Let P and Q be distinct points on the parabola y² = 2x such that a circle with PQ as diameter passes through the vertex O of the parabola. If P lies in the first quadrant and the area of the triangle ΔOPQ is 3√2, then which of the following is (are) the coordinates of P?

Parabola: y² = 2x
A point at parabola be P(t₁²/2, t₁), Q(t₂²/2, t₂)
A circle is drawn with PQ as diameter and passes through O(0, 0).
∠POQ = 90° in ΔOPQ
∴ PO and OQ are perpendicular.
∴ (Slope of OP) × (Slope of OQ) = -1
⇒ (2t₁/t₁²) × (2t₂/t₂²) = -1
⇒ 4/(t₁t₂) = -1
This is incorrect. The condition that the circle with PQ as diameter passes through O means that ∠POQ = 90°. The slope of OP is 2t₁/t₁² = 2/t₁, and the slope of OQ is 2/t₂. Since the lines are perpendicular, (2/t₁)(2/t₂) = -1, which simplifies to t₁t₂ = -4.
Let P = (t²/2, t) and Q = (s²/2, s). Then the area of triangle OPQ is given by
Area(OPQ) = 0.5 * |(t²/2)(s) - (s²/2)(t)| = 0.5 * |(ts/2)(t - s)| = 3√2
|ts(t - s)| = 12√2
Since t₁t₂ = -4, let t₁ = t and t₂ = s. Then ts = -4. Substituting this into the area equation gives:
|-4(t - s)| = 12√2
|t - s| = 3√2
We have the system of equations:

1. ts = -4
2. |t - s| = 3√2
   From (2), (t-s)² = 18, so t² - 2ts + s² = 18. Since ts = -4, we have t² + 8 + s² = 18, so t² + s² = 10.

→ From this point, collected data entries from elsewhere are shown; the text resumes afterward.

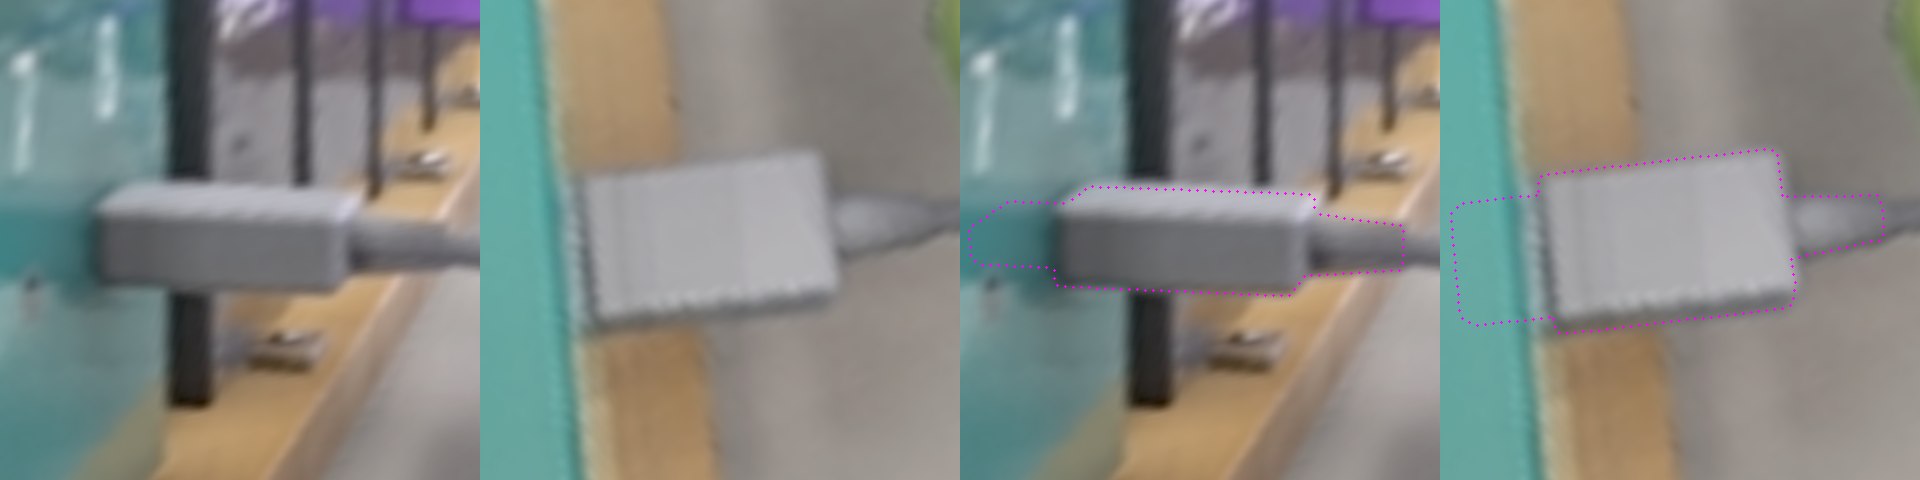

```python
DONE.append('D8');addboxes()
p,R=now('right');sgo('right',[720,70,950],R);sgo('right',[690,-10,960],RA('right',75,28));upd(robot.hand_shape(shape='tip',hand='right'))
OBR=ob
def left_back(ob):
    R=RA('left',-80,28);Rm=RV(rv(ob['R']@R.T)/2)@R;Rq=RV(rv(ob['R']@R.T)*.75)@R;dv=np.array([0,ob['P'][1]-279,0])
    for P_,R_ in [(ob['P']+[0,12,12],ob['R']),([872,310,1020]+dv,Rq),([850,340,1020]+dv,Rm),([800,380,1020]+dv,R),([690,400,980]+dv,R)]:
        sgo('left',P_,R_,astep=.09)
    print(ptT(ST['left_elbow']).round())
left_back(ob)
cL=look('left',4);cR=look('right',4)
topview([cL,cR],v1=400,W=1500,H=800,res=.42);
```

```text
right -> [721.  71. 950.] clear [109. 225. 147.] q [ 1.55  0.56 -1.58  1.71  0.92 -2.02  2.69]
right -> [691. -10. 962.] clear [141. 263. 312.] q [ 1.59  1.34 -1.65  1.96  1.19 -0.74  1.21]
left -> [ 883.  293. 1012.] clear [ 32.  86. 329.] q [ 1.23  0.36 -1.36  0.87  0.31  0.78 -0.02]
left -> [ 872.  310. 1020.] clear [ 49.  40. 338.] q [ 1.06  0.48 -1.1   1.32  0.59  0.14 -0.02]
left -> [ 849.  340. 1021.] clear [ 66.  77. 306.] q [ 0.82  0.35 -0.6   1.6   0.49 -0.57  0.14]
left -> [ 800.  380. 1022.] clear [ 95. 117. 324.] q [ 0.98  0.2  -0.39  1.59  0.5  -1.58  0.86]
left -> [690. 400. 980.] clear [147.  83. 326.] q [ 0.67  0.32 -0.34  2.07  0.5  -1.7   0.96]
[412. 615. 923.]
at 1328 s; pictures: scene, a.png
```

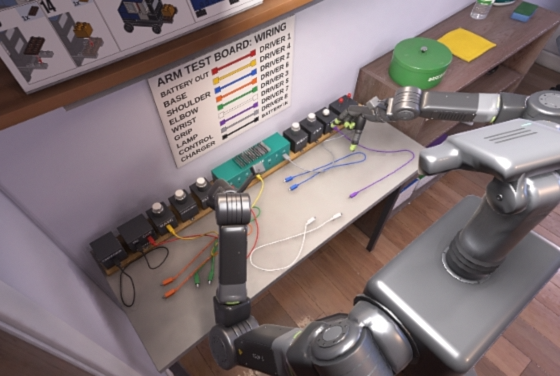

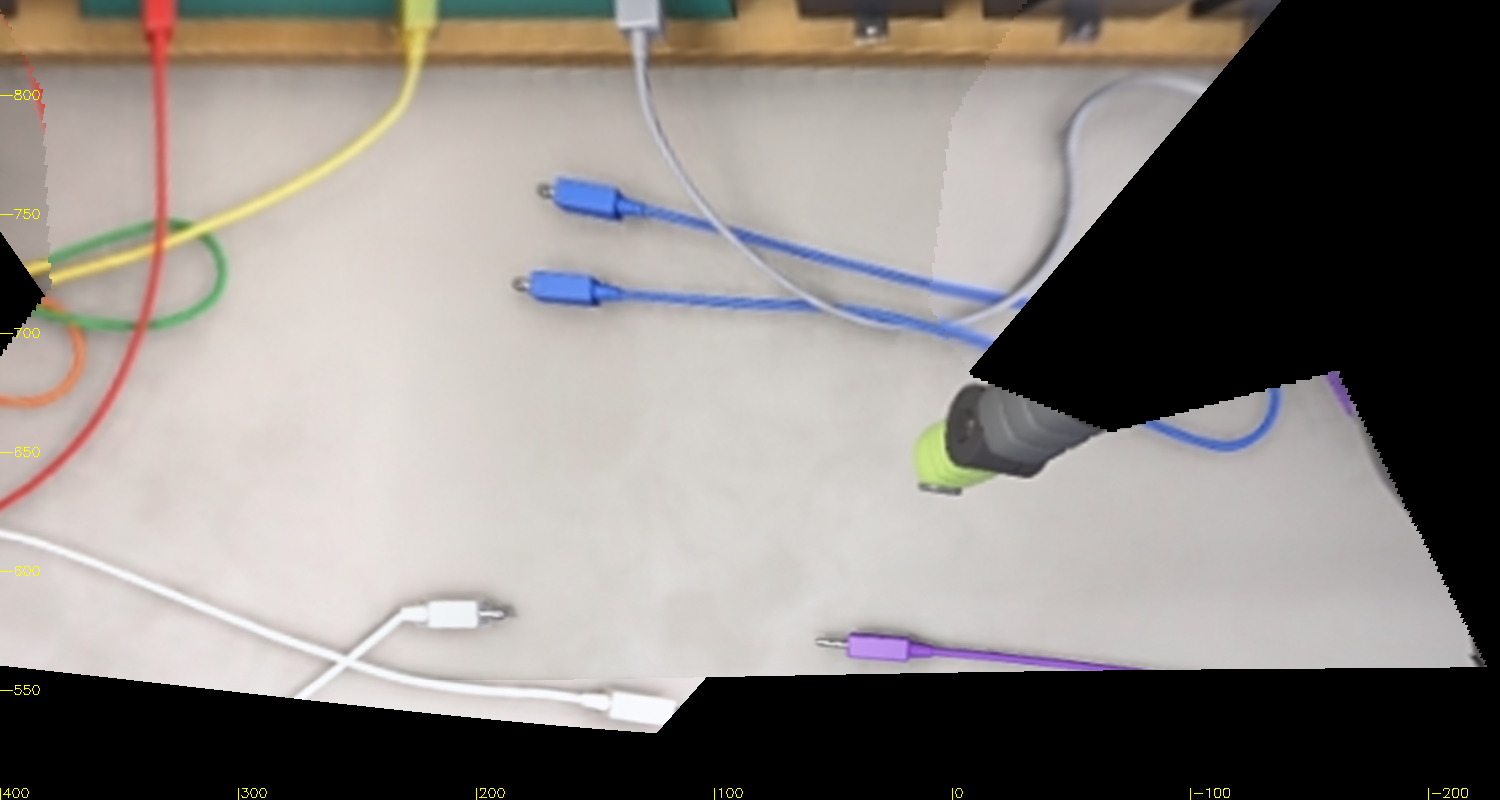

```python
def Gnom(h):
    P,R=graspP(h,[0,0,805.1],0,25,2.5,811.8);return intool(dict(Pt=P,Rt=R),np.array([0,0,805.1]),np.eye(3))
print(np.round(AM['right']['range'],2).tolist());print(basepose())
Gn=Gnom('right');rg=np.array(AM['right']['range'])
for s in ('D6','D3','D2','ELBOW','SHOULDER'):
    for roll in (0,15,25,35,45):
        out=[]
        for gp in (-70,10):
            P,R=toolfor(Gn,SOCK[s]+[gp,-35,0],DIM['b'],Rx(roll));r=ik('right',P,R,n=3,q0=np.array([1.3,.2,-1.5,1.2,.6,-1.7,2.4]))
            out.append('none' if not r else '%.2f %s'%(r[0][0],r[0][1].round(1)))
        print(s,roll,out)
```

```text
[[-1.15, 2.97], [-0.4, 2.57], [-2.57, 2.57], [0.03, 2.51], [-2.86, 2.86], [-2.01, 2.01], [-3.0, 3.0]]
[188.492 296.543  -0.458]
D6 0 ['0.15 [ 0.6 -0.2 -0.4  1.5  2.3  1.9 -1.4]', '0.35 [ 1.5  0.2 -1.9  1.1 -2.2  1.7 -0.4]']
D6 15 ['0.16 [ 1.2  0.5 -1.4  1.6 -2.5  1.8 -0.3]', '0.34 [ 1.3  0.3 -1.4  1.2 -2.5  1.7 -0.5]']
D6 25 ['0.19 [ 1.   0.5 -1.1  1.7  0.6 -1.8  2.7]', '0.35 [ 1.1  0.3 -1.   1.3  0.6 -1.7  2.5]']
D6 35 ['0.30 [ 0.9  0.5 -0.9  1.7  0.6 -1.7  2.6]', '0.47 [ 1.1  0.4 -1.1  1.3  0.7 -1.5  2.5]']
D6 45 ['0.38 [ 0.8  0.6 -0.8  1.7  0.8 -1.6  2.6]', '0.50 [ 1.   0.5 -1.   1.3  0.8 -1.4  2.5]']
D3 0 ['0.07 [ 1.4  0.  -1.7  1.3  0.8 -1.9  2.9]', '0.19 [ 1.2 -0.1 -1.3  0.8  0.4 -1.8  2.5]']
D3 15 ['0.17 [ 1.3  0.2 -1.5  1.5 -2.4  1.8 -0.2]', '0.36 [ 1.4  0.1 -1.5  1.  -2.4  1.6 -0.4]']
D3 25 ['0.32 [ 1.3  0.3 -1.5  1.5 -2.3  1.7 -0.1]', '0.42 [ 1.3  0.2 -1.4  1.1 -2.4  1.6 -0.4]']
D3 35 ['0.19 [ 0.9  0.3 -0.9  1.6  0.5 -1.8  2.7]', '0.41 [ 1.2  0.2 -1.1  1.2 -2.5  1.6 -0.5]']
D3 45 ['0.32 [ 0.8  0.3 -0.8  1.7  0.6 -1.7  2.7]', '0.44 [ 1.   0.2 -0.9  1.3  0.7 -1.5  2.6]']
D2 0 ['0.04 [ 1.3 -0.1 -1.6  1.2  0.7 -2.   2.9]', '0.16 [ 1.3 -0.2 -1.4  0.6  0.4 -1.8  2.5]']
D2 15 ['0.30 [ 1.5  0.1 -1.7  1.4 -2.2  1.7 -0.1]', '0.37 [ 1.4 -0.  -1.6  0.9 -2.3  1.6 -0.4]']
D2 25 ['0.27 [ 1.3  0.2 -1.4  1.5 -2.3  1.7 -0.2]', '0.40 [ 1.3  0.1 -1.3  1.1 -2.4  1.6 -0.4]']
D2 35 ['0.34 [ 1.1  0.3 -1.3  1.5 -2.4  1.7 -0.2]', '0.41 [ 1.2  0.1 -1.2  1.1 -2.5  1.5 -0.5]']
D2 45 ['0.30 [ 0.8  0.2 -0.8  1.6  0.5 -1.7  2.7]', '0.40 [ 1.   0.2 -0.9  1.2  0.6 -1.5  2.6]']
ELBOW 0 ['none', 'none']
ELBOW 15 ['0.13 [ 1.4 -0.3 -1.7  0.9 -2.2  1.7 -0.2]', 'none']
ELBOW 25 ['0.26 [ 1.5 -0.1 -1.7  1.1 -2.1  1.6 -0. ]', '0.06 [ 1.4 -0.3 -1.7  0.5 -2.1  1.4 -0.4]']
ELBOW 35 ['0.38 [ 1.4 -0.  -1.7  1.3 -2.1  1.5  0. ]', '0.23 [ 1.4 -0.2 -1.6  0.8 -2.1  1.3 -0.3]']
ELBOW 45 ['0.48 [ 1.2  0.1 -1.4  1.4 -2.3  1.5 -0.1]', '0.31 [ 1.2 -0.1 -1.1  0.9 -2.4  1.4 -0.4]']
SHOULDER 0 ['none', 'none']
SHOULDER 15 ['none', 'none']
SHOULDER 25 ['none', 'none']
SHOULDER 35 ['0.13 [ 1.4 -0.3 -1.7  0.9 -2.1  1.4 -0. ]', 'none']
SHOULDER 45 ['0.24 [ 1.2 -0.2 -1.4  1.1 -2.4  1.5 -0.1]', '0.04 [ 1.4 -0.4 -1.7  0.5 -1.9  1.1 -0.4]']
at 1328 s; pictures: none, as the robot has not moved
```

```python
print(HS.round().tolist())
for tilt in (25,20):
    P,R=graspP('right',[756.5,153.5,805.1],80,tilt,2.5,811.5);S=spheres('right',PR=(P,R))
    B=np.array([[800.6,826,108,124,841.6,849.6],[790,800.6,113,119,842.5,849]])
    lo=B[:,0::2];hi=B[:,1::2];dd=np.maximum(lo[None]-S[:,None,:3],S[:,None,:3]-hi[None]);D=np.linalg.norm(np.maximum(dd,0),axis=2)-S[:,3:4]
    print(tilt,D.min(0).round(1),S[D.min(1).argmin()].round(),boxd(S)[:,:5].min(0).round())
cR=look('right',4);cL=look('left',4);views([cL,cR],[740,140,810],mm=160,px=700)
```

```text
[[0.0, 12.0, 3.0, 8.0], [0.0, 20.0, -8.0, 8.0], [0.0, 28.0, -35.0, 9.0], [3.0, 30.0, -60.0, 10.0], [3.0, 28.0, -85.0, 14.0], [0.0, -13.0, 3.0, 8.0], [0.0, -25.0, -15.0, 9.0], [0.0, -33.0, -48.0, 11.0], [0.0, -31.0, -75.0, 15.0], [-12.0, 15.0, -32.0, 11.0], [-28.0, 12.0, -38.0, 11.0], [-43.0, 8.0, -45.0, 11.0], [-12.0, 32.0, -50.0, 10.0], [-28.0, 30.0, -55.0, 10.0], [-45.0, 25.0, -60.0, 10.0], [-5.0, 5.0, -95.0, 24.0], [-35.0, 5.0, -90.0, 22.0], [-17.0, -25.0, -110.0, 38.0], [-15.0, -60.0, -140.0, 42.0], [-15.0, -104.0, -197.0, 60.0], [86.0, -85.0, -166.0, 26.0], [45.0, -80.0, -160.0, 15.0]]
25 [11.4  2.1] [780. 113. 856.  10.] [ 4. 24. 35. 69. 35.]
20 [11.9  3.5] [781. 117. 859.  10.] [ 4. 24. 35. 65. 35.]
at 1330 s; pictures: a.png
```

   We also have (t + s)² = t² + 2ts + s² = t² + s² + 2ts = 10 + 2(-4) = 2, so t + s = ±√2.
   Then we can solve the quadratic t² ± √2t - 4 = 0 and s² ± √2s - 4 = 0.
   Solving these equations gives us the points (1, √2), (9, 3√2), (4, 2√2) and so on. However, since ts = -4, these points are P and Q.
   If P = (1, √2), then Q = (-4, -2√2), which isn't in the first quadrant, so P = (9, 3√2) or (4, 2√2). But only (9, 3√2) is an option.